Estaba ya nevando cuando decidí acercarme al pueblo. Siempre estaba bien pegar un vistazo. La vieja casa estaba bien. Cerrada y algo húmeda por las últimas lluvias. Cerré puertas y ventanas, monté en el coche y decidí pasar por el bar a tomar un café y charlar con algún vecino. No estaba el día para andar haciendo nada por el campo. La nieve lo había cubierto todo y el cielo seguía encapotado amenazando con nuevas descargas.
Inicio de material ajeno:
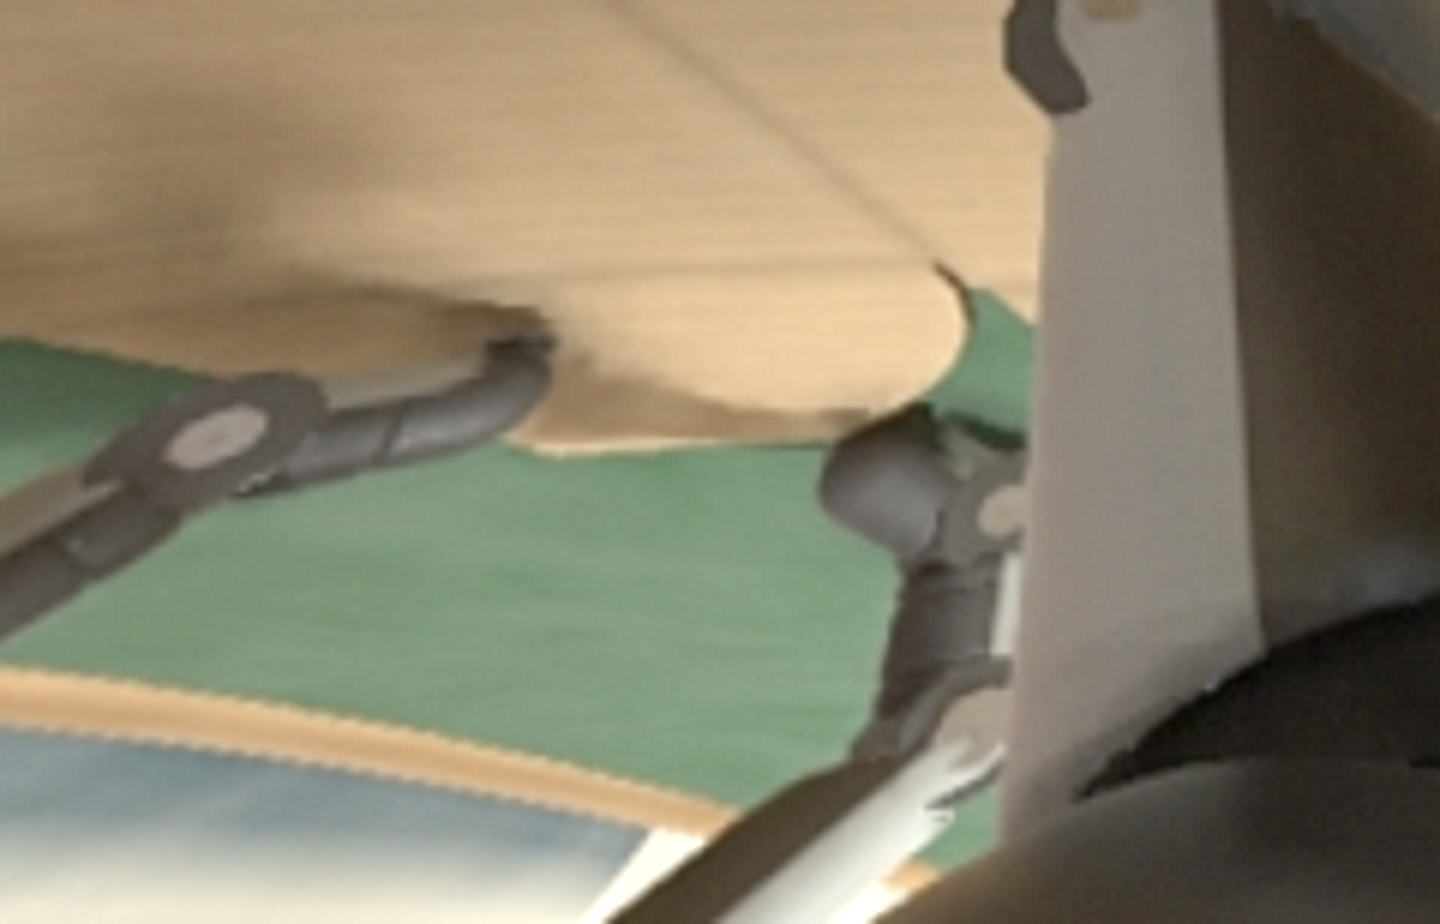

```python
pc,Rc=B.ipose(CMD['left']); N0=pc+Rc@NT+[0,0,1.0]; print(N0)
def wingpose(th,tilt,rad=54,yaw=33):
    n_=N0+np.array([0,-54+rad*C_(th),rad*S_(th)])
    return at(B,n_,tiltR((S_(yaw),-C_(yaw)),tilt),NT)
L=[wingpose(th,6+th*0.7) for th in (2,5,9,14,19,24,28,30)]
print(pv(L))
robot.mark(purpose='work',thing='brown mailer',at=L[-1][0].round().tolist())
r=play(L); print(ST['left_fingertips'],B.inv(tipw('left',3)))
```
Miraba por la ventana sin ninguna gana de ponerme a conducir. La nieve empezaba de nuevo a caer con fuerza sobre la plaza. Salir del pueblo estaba complicado pero cada vez estaría peor. Por la carretera principal, la pequeña subida, cruzando el puente, estaría helada y cubierta de blanco. Ni pensar en la carretera que iba por las bodegas que estaría peor todavía. Solo quedaba la carretera que iba valle abajo a enlazar con la autovía.

Un vecino, con un todoterreno, paró en el bar. Nos saludamos y hablamos del tiempo y de la carretera. Me dijo que iba a la ciudad. Y, rápidamente, le dije que yo iba tras él, que me fuera abriendo camino. Un poco más tranquilo, tomamos otro café.

Iniciamos la marcha, despacio, sin ver apenas la carretera. Yo solamente veía las luces del todoterreno. Estábamos llegando a cerca de medio camino, cuando una frenada del coche delantero casi me estrella contra su parte trasera. Bajé alarmado pero con extremo cuidado. La nieve cubría mis zapatos y parte de mi pierna. Mi vecino ya había bajado de su coche y soportaba la nieve que estaba cayendo.

A la derecha de lo que se sospechaba que era la carretera, un muñeco de nieve nos observaba.

Y no era un muñeco normal. No tenía unos ojos hechos de botones ni una nariz de zanahoria. Su cuerpo era de nieve, de eso no cabía ninguna duda. Y sus brazos y sus piernas, más gruesos de lo normal, mostraban signos de que la nieve se desprendía de ellos lentamente. Sus ojos parecían reales y vivos. Y te miraban. Toda su cara estaba como cincelada por un buen escultor. Era la cara de una bella muchacha, con nariz, boca, mentón y cejas casi perfectas. Como dijo mi compañero, hasta daba la sensación de que quería decirnos algo. Y era verdad que sus ojos te miraban. De eso no había ninguna duda.

No sé por qué pero a mi memoria vinieron rápidamente los cuentos y leyendas que nos contaba mi abuelo Sindo, cuando éramos chicos, para llevarnos a casa y que dejáramos de jugar con la nieve. Cuentos que siempre hablaban de muñecos que cobraban vida y que perseguían a los niños, de ejércitos de muñecos que invadían los pueblos y que solamente se les vencía cuando dejaba de nevar y se iban derritiendo con el sol. Siempre mi imaginación veía, como ahora, ir cayendo la nieve, en jirones, hasta que el muñeco se derrumbaba y solamente quedaba de él un charco de agua en el suelo.

Nos mirábamos incrédulos. La muchacha de nieve no se movía. Nos daban ganas de montar en los coches y salir huyendo. Pero, quizá fuera la perfección de los rasgos del muñeco lo que nos estaba reteniendo. Le tiramos alguna bola (a su cuerpo y despacio para “no hacer daño”). Ni un solo movimiento. No sé si es que estábamos esperando otra cosa de un muñeco de nieve. Pero seguro que nos miraba.

Lo rodeamos, sin atrevernos a tocarlo. La nieve seguía cayendo cada vez con más fuerza. Tanto nosotros como el propio muñeco estábamos totalmente cubiertos de blanco. Solamente su cara permanecía igual. La nieve no se posaba en ella. En alguna ocasión, fruto probable de mi mal atemperada imaginación, creí ver una leve sonrisa en sus preciosos labios.

Más de una hora estuvimos contemplando aquella figura, haciéndonos miles de preguntas que quedaban siempre sin contestar. Una y otra vez hacíamos ademán de dar la vuelta hacia el coche. Y una y otra vez nos quedábamos parados y nos dábamos la vuelta para seguir contemplando a la muchacha de nieve.

Nos miramos y, por fin, nos decidimos. Por muy bella que fuera, no dejaba de ser un simple muñeco de nieve.

El todoterreno arrancó rumbo al mar blanco que nos esperaba aún delante nuestro. Yo arranqué detrás de él, pero no pude por menos de echar una última mirada, por el retrovisor, a la figura.

Volví a frenar de golpe, al igual que hizo el todoterreno. Su conductor seguro que, como yo, también estaba mirando.

Nuestra muñeca de nieve iba corriendo hacia el pueblo.